Anderson juxtaposes instances of cold, brutal sexual assault and violence with warm, comforting lines throughout the book. For example, when she travels to Denmark, she writes, “My home in Denmark taught me how to speak / again, how to reinterpret darkness and light, / strength and softness” (114); when she implores women of her generation to reckon with their own memories in order to support younger survivors, she says, “I’m sorry you didn’t get the help you needed / you deserved a soft afghan wrapped around you / people to hold your hands / while you learned to walk again / so stand with us now” (230). Her use of the word “soft” adjacent to violence forms a connection between feminine softness and strength in the face of traumatic memories. This repeated imagery links these two potentially opposing ideas for the reader to encourage them to take action.
She also troubles the preconceived ideas that attributes of femininity, such as menstruation, are inherently disgusting or weak. This approach is particularly notable in the poem “free the bleed,” in which Anderson writes about women’s reproductive systems in poetic terms in order to valorize them and lift them into something extraordinary: “some of us breed, pouring blood / into love, planting his seed in our egg / creating life and feeding it / our red-coated strength / birthing in a torrent of salt / and blood / we are mountains” (225). By describing menstruation as a beautiful and natural phenomenon based in strength and planet Earth, Anderson recasts women’s anatomies as systems worthy of admiration rather than shame.
Anderson makes unconventional use of punctuation such as parentheses, quotations marks, ellipses, and negative space throughout Shout to make space for survivors on the pages, particularly survivors whose voices may not otherwise be heard.
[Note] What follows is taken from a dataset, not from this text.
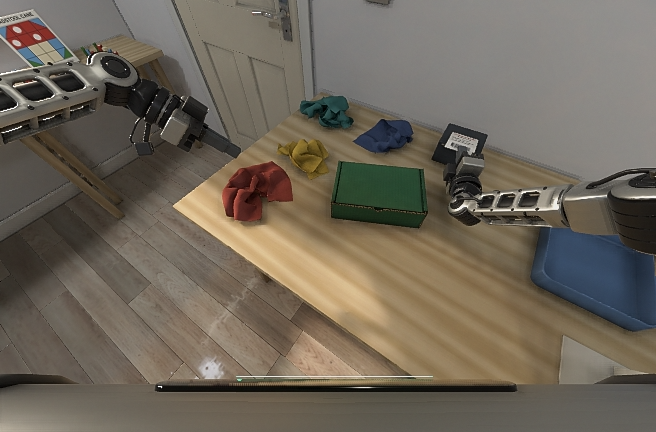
The imagery that this punctuation creates is meant to prompt the reader to consider whose voices our society has valued and championed when dealing with sexuality and consent, and which voices have been silenced or lost to history.
Anderson draws attention to and plays with punctuation particularly when she wishes to speak to survivors or when she encourages survivors to categorize their traumatic experiences as violence. By holding space within ellipses or quotation marks, for example, Anderson holds a literal space on the page for the reader to include themselves as survivors if they so choose. The significance of this space realized on the page demonstrates Anderson’s call to support survivors loudly and in a multitude of ways, not just with our words but with our actions as well.
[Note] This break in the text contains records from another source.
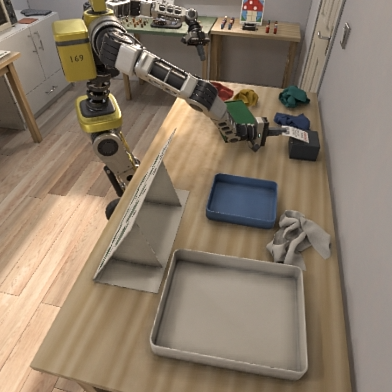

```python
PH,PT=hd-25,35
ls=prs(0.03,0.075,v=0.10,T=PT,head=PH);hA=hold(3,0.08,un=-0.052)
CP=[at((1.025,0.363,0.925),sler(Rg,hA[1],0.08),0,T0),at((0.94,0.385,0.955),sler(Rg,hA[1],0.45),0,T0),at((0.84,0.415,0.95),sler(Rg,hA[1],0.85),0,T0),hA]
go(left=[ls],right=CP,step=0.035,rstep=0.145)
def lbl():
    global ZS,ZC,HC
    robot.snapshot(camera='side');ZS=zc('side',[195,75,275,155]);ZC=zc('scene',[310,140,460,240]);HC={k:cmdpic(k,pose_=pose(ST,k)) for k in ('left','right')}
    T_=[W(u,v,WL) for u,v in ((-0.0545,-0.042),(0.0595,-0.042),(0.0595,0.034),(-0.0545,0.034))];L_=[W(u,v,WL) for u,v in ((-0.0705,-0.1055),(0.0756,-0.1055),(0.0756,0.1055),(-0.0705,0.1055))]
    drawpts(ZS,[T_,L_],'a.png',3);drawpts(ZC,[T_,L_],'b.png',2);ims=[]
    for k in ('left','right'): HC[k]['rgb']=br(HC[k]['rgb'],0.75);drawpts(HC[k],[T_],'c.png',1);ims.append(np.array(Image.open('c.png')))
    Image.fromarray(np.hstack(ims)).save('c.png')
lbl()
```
She applies punctuation to women’s experiences especially. For example, she proposes that a women’s period needs a new name: “don’t call it a period: / call it an / exclamation point” (225). While Anderson is not using the literal exclamation point (!), she does refer to the punctuation mark as a way to describe something tangible and difficult to describe. Exclamation points denote excitement and enthusiasm, which are the opposite of how many men view menstruation. This image is meant to subvert stereotypes about menstruation by imagining a potential future in which menstruation is celebrated rather than reduced to a source of shame.